When I was a contingency based physician recruiter, I had the opportunity to personally work with thousands of physicians and hundreds of employers to help match them together into professional marriage. Each candidate and employer was unique, but there were also several common trends for why physicians and employers would require the services of the third party recruiter. A common problem for many of the physician job seekers I worked with was this: they either did not understand, or refused to accept, the realities and challenges of practicing medicine in a saturated market.
A saturated job market for a physician is one in which there are either enough, or more than enough physicians of that same specialty available to meet most of the demands of the population. Many physicians, especially recent grads, often begin their search for a job in an area that should be considered a saturated market.
Potential Locations of Saturated Physician Job Markets – Certain types of places are more likely to become saturated markets. The following is a rundown of the most likely types of places.
- Major Metro Locations – Many new physicians assume that large and sometimes growing populations in major metro locations will ensure that they will have a steady supply of patients to ensure their success. However, they need to keep in mind that they may only draw patients from a small radius to their practice. Also, it’s common in major metros that the more prosperous areas with better payor mixes are already adequately serviced, while the economically unhealthy areas are often in need of more medical care.
- Vacation Destinations – If you’ve loved a vacation spot enough to consider making a permanent move there, you are probably not the first physician to have that idea, and odds are good that local demand is already being met.

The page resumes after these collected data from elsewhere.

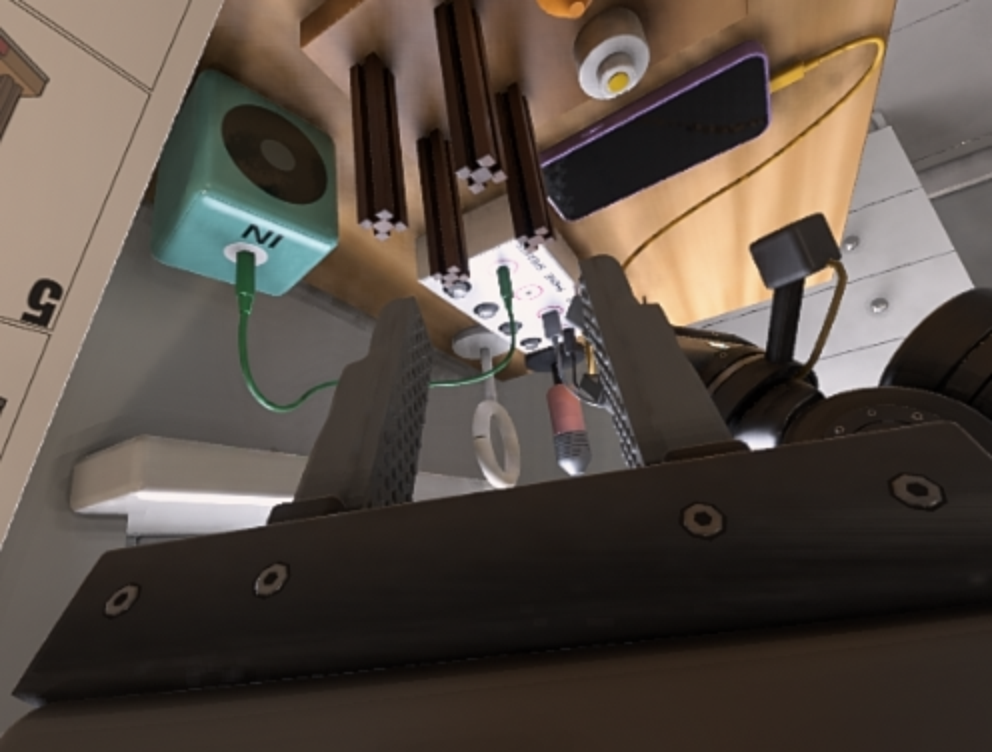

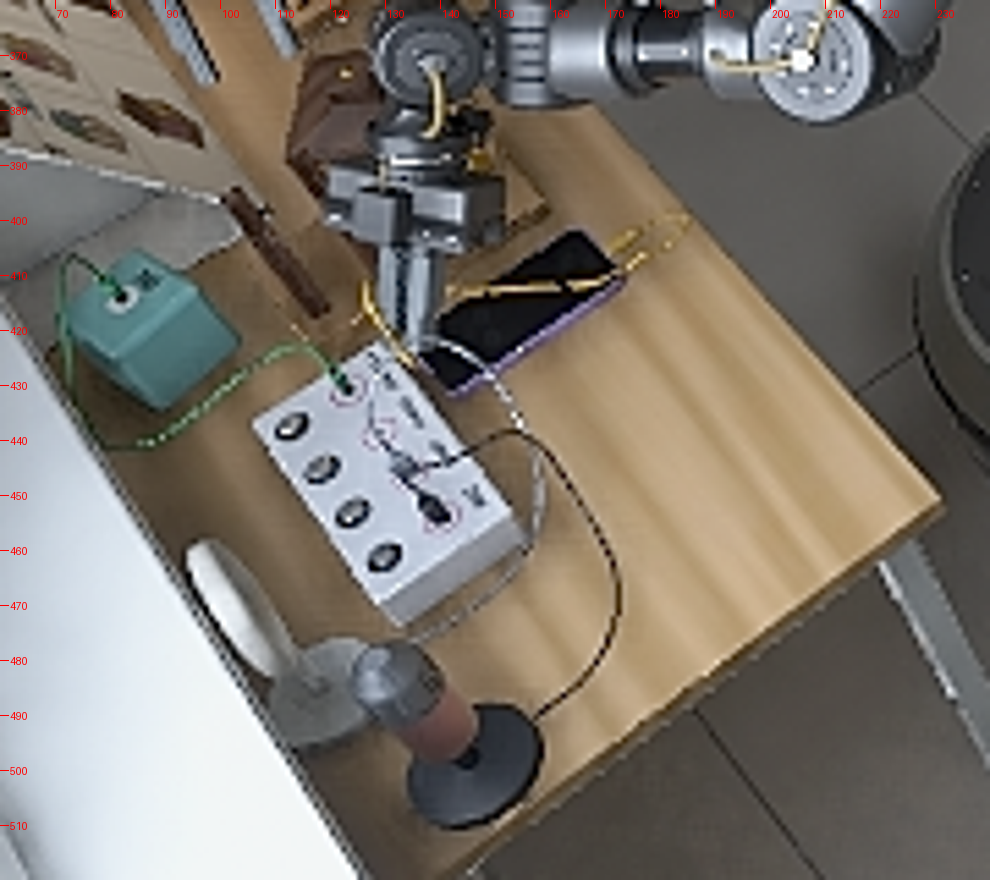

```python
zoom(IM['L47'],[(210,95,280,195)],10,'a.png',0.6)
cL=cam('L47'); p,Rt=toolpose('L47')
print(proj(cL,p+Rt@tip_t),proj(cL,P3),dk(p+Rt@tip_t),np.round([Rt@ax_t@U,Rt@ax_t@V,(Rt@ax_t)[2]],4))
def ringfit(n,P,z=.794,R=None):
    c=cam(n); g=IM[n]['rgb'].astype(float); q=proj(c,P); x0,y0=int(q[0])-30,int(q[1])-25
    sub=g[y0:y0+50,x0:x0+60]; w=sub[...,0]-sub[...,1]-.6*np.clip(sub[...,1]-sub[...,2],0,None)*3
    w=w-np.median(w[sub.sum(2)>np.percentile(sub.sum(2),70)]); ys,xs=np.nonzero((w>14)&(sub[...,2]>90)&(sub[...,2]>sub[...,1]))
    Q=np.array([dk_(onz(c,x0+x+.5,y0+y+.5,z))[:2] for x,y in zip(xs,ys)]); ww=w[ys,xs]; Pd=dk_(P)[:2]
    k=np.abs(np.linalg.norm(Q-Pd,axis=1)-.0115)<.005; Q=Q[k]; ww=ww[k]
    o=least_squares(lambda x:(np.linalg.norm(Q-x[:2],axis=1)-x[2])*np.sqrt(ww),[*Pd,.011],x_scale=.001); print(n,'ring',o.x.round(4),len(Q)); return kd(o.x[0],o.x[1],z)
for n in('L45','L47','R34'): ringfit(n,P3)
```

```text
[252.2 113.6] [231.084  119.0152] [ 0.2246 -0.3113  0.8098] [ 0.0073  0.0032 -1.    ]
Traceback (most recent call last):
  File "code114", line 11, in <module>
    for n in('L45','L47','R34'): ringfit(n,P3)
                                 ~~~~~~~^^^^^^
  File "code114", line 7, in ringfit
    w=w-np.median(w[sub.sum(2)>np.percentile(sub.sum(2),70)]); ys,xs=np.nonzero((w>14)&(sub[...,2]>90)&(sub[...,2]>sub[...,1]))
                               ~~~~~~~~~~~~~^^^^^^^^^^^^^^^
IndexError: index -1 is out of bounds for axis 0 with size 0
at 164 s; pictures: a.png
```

- Top Local Areas – An area doesn’t have to be a major metro or a vacation destination to achieve adequate physician coverage. Within any given state there will be top local areas that physicians will seek out for employment. The area could be well known because of excellent economic conditions or top-quality schools. It may be a great university town or popular because of its reputation for supporting the arts. The bottom line here is that some of these types of top local areas will offer the same challenges that major metro and vacation destinations have in terms of being competitive markets for physicians.
Potential Challenges of Saturated Physician Job Markets
- Adequate Patient Volume – Building up a full patient load takes longer or may be impossible in saturated markets. Patients usually don’t switch physicians just because a new office has opened up. In a saturated market, you may be relying on slow population growth, gradual word of mouth, or extra inpatient work and moonlighting to build up your practice.
- Lower Reimbursements – In less competitive markets, demand for a physician’s services is high, and the physicians, groups, and hospitals in those markets can maintain some leverage when negotiating reimbursement rates with insurance companies. In general, the opposite is true in saturated markets. To simplify the issue, if a competing practice down the street from you is willing to take 5% less from a major insurer in order to keep that insurers patients, you will probably find yourself choosing between accepting the same 5% haircut or losing those patients to your competition.
- Constant Injection of New Physicians/Competition – Whatever forces drove you to start your practice in a saturated market will continue to bring more physicians into the same market and into competition with you.
- Higher Cost of Living and Higher Cost to Run Your Practice – Most areas that are desirable enough to become saturated also require a higher cost of living in exchange for residing there. The rent for your practice, pay for your staff, and costs to advertise may be higher than average, too. Coupled with lower reimbursements, this situation must often be solved by harder work from the physicians
- Splintered Markets – Just as physicians are in stiff competition with each other in saturated markets, the companies that employ them also have to deal with the same pressures on an even larger scale. Corporate competition impacts physicians during mergers, buy-outs, and bankruptcies far more often in markets where competitive pressures are high than in more stable, low competition markets. The same issues can certainly affect physicians in any type of job market, but they are just more common within more competitive markets.
With all of the news about current and future shortages of physicians, it’s no wonder that some newer physicians and physicians-in-training don’t stop to consider the challenges of competitive job markets. Probably most of them still follow their dreams, even if they are aware of these issues, and we don’t blame them; it’s just better to do so fully aware of the conditions they may face. Our intent in this post is not to discourage, but to offer some frank insights that might help someone who is inexperienced with these issues. For those who do practice, or intend to practice, in competitive markets, we advise them to be patient in their practices and not to make the mistake of switching employers too many times, hoping that the grass will be greener when the issues may be pervasive in their area. Most physicians who do find success and become well established in these saturated markets got where they are through being great at what they do, working hard, and longevity in their practices.